Investors should take into account the following key factors when
considering investment opportunities in KSA’s SEZs:

  1. Regional and global growth opportunities: The SEZs offer access to a robust and stable domestic market as well as strategic global markets due to KSA's prime location.
  2. Integrated support and services platform: The SEZs provide a comprehensive One Stop Shop (OSS) platform that offers businesses ease of establishment and access to non-government and government services.
  3. Competitive tax and regulatory incentives: Depending on the sector and zone, businesses can benefit from several incentives, including exemptions from value-added tax (VAT), reduced corporate income tax (CIT), and withholding tax (WHT), waivers from customs duties, flexible and supportive regulations around foreign talent, and operational fee exemptions for employees and their families within the SEZs.
  4. Recruitment of Foreign Nationals: Investors can take advantage of the flexible hiring policies for expats during the first five years of registration.
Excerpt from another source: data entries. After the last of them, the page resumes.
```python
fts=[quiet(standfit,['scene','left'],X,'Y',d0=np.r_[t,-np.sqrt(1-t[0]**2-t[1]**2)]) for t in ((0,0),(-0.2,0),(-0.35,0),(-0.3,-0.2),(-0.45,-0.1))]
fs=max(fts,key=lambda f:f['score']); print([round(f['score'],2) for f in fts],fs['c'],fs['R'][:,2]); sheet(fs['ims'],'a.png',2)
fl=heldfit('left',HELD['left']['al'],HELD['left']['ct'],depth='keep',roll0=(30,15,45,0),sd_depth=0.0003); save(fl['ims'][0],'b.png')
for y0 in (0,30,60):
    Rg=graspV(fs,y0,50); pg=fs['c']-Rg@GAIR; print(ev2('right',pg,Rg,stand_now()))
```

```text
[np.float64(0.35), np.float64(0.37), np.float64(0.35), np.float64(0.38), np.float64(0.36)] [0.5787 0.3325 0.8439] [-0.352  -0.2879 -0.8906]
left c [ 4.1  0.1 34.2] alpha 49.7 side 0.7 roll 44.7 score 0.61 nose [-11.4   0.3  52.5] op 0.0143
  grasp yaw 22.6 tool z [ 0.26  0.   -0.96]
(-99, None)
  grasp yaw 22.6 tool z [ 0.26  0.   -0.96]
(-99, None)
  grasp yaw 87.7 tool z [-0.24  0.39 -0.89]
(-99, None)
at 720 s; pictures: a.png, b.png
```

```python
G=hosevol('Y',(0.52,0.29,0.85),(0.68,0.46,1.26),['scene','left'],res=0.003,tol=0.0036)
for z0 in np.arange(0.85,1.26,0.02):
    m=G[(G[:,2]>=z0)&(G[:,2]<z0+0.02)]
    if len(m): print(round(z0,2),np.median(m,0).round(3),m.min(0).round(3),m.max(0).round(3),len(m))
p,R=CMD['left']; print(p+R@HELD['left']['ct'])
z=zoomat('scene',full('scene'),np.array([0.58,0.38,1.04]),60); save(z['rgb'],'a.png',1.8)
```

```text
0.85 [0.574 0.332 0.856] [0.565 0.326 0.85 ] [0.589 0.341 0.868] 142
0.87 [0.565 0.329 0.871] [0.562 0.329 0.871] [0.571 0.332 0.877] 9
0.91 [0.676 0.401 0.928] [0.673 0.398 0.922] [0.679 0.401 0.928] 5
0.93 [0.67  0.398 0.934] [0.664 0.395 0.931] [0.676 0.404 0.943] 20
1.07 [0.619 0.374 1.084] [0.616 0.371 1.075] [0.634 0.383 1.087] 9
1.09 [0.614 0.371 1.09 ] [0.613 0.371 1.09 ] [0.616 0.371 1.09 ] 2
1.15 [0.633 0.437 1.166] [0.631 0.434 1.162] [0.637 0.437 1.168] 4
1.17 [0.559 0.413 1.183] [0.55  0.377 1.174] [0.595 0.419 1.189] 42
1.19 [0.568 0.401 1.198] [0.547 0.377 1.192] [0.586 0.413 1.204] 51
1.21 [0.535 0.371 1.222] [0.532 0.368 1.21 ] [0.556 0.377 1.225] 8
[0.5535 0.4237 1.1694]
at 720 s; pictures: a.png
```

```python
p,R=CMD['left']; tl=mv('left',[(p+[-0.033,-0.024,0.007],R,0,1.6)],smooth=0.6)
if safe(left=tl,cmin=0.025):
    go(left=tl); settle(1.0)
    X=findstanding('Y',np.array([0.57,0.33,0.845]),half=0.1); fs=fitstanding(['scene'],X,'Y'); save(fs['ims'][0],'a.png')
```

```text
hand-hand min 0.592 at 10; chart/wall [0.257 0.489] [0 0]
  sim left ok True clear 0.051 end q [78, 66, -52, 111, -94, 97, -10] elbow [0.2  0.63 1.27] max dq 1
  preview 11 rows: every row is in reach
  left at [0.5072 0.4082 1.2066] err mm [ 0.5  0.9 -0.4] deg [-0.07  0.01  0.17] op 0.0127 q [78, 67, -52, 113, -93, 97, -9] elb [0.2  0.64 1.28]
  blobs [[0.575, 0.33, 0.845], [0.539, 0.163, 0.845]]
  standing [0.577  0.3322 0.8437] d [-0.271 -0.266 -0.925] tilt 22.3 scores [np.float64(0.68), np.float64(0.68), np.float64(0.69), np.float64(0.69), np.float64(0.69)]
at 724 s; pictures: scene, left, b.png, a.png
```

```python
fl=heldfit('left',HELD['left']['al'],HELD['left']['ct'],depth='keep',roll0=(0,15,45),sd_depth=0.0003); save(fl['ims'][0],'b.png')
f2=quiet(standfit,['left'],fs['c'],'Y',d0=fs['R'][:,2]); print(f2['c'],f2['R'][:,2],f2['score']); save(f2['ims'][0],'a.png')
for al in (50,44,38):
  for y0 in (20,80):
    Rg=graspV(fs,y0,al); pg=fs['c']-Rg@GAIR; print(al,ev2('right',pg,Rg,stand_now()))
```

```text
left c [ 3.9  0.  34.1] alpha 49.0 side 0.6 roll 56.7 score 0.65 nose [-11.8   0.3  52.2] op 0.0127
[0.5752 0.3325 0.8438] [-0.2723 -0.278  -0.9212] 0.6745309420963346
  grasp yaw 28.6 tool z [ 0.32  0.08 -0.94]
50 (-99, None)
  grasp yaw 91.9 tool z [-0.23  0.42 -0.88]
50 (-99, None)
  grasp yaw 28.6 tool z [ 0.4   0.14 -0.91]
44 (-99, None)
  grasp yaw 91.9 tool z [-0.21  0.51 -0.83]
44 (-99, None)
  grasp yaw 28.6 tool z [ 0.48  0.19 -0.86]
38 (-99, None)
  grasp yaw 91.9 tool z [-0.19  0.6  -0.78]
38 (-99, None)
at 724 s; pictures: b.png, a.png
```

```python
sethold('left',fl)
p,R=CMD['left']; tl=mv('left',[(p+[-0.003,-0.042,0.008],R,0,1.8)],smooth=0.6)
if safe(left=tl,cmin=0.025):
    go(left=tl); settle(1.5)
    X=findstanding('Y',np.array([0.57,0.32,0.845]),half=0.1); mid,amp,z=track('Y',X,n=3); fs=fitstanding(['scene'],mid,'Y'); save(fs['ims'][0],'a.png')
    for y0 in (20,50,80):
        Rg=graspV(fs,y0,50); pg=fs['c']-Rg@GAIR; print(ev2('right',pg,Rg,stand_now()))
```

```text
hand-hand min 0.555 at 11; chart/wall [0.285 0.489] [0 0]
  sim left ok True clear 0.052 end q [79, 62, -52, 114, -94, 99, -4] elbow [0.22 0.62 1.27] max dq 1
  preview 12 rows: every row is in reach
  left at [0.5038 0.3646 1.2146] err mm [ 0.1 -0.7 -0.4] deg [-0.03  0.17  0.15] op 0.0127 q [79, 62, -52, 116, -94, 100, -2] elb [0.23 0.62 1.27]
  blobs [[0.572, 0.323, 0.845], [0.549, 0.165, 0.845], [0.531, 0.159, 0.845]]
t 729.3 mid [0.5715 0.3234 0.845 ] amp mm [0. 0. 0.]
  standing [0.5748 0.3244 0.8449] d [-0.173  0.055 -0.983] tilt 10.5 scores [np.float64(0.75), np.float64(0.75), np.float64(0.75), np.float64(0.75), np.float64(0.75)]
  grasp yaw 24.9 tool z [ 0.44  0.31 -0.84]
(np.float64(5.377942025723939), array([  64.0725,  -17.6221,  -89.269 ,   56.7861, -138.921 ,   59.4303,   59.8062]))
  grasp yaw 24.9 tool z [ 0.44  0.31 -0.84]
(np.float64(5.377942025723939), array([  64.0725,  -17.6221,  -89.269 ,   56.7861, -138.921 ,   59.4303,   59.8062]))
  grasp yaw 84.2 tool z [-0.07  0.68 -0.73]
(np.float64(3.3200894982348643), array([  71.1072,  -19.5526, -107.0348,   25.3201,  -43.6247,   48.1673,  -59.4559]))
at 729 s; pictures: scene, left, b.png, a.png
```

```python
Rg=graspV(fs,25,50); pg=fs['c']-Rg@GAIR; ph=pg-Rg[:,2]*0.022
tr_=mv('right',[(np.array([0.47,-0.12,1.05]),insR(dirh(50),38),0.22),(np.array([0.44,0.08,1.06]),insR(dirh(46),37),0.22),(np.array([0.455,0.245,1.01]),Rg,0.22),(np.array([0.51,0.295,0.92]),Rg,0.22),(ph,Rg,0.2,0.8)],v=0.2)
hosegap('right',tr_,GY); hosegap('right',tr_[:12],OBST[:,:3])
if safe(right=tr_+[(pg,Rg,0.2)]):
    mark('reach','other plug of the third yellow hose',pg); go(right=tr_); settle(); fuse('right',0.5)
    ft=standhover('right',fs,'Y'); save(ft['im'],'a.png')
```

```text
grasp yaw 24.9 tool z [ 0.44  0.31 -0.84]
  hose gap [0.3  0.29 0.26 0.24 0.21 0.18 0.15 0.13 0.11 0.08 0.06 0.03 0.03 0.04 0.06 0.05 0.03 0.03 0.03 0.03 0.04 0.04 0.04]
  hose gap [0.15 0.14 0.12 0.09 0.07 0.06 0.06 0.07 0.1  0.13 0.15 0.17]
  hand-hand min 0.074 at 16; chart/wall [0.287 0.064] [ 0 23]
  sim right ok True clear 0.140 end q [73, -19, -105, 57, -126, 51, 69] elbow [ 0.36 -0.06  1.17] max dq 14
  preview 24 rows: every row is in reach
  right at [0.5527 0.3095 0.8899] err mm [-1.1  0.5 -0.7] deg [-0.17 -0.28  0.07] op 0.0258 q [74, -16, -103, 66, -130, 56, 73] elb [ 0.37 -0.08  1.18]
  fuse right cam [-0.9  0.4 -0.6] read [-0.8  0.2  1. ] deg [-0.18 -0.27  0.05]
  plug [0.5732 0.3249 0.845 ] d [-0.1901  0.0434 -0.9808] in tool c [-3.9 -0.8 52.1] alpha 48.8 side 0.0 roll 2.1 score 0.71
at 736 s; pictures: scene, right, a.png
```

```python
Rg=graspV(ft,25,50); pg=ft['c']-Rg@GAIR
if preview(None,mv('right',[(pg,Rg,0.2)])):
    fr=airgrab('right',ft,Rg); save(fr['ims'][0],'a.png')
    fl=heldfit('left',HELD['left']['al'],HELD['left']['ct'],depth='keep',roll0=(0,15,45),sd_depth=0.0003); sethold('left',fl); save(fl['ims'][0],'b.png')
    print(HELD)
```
However, investors should note that the draft regulations do not yet apply CIT exemptions and incentives to multinational groups subject to the global minimum tax under the OECD BEPS Pillar 2 rules. Furthermore, the relocation of eligible activities from the mainland to the SEZ may not qualify for exemptions or incentives, as specified in the draft regulations.

Additionally, related persons as defined by the Transfer Pricing Bylaws must transact at arm's length.

Overall, the launch of SEZs and the OSS platform is a step towards improving the ease of doing business and providing access to strategic locations in KSA, making it an attractive option for businesses seeking long-term investment opportunities.


UAE developments

FTA begins accepting requests for input tax refunds related to the operation of
mosques

The United Arab Emirates (UAE) Federal Tax Authority (FTA) announced that it has begun accepting Value Added Tax (VAT) refund requests for input tax incurred on operating mosques, as per the Cabinet Decision and Ministerial Decision relating to such refunds.

The FTA indicated that between April - September 2023, it will receive refund requests on the operation of mosques that began operating prior to 1 January 2022, for the years 2018-2022. 

In addition, between October - December 2023, the FTA will receive refund requests on the operation of mosques that began operating on or after 1 January 2022, for the year 2022.

This digest is for information purposes only and should not be construed as advice. It does not necessarily cover every aspect of the topics with which it deals. You should not act upon the contents of this alert without receiving formal advice on your particular circumstances.